Europäischer Gerichtshof für Menschenrechte
Tarifeinheitsgesetz wird weiter für Unfrieden sorgen
Das Tarifeinheitsgesetz wird aus Sicht des dbb weiter für Unfrieden sorgen – auch wenn es nicht gegen die Europäische Konvention für Menschenrechte verstößt.
Der Europäische Gerichtshof für Menschenrechte (EGMR) hat am 5. Juli 2022 seine Entscheidung zu Individualbeschwerden des dbb und weiterer Gewerkschaften gegen das Tarifeinheitsgesetz (TEG) veröffentlicht. Demnach liegt kein Verstoß gegen die Grundrechte auf Versammlungs- und Vereinigungsfreiheit aus der Konvention zum Schutze der Menschenrechte und Grundfreiheiten (EMRK) vor.
„Wir hätten uns eine klare Bestätigung unserer Rechtsauffassung gewünscht, denn das TEG ist unbestreitbar ein unverhältnismäßiger Eingriff in das Grundrecht auf die Koalitionsfreiheit einzelner Beschäftigter und in die Tarifautonomie“, sagte der dbb Bundesvorsitzende Ulrich Silberbach in einer ersten Reaktion auf die Entscheidung des EGMR. „Zudem sind die auch vom Bundesverfassungsgericht erkannten Schwierigkeiten der Ermittlung, wer wo die meisten Mitglieder hat, bis zum heutigen Tag noch immer nicht geklärt“, kritisierte Silberbach. „Die Gewerkschaften werden in Anbetracht der Rechtslage ihr Werben um Mitglieder massiv verstärken und ausweiten.

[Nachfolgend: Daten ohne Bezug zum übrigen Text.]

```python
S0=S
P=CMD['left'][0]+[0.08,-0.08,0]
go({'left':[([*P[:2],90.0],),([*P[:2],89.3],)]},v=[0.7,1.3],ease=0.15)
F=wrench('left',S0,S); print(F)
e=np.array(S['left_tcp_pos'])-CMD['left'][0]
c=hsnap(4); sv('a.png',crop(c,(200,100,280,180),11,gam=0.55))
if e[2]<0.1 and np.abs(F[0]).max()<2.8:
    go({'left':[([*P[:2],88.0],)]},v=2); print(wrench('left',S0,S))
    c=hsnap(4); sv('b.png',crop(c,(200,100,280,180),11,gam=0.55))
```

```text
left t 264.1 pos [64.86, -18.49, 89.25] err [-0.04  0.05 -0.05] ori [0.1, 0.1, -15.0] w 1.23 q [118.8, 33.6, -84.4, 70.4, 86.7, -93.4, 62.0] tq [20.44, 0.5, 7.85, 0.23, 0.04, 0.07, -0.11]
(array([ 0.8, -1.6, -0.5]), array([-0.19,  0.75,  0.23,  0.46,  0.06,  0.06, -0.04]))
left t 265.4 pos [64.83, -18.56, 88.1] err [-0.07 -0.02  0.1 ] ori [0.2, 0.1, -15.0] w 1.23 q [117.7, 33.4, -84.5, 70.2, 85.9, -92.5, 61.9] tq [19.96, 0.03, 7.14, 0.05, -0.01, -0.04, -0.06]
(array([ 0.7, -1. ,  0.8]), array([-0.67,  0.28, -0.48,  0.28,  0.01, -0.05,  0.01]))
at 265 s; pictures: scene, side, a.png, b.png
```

Das TEG sorgt in der Tariflandschaft also weiter für Unfrieden, Chaos und Ungerechtigkeit und bleibt ein Fall für die Gerichte. Das ist das Gegenteil von alldem, was der Gesetzgeber mit dieser überflüssigen Normierung der bislang funktionierenden Sozialpartnerschaft erreichen wollte. Vor diesem Hintergrund wäre es verantwortungsvoll, die Fehlentscheidung zu diesem Gesetz zu revidieren und es vernünftigerweise dorthin zu befördern, wo es hingehört: In den Papierkorb.“
Silberbach hob hervor, dass die Entscheidung des EGMR nicht einstimmig war und zwei Richter in einer gesonderten Stellungnahme ausführlich erläuterten, dass mit dem TEG durchaus unverhältnismäßig in Grundrechte Arbeitnehmender eingegriffen werde und daher tatsächlich ein Verstoß gegen die Europäische Menschenrechtskonvention vorliege. „Wie die Sondervoten zweier Richter im Urteil des Bundesverfassungsgerichts zeigt die Straßburger Stellungnahme, dass unsere Rechtsauffassung auch höchstrichterlich geteilt wird“, so Silberbach.
Hintergrund:
Im Dezember 2017 hatte der dbb gegen das ursprüngliche Tarifeinheitsgesetz Beschwerde vor dem Straßburger Gerichtshof erhoben. Durch den Urteilsspruch des BVerfG am 11. Juli 2017 stand der Weg zum EGMR (Europäischen Gerichtshof für Menschenrechte) offen. Die Individualbeschwerde richtet sich, wie auch zuvor die erste Verfassungsbeschwerde im Jahr 2015, gegen das im Juli 2015 in Kraft getretene Tarifeinheitsgesetz vom 3. Juli 2015. Nicht nur der dbb hatte diesen Rechtsweg beschritten, auch die im dbb organisierte Gewerkschaft Deutscher Lokomotivführer (GDL) und der Marburger Bund hatten Beschwerden gegen das TEG in Straßburg eingereicht.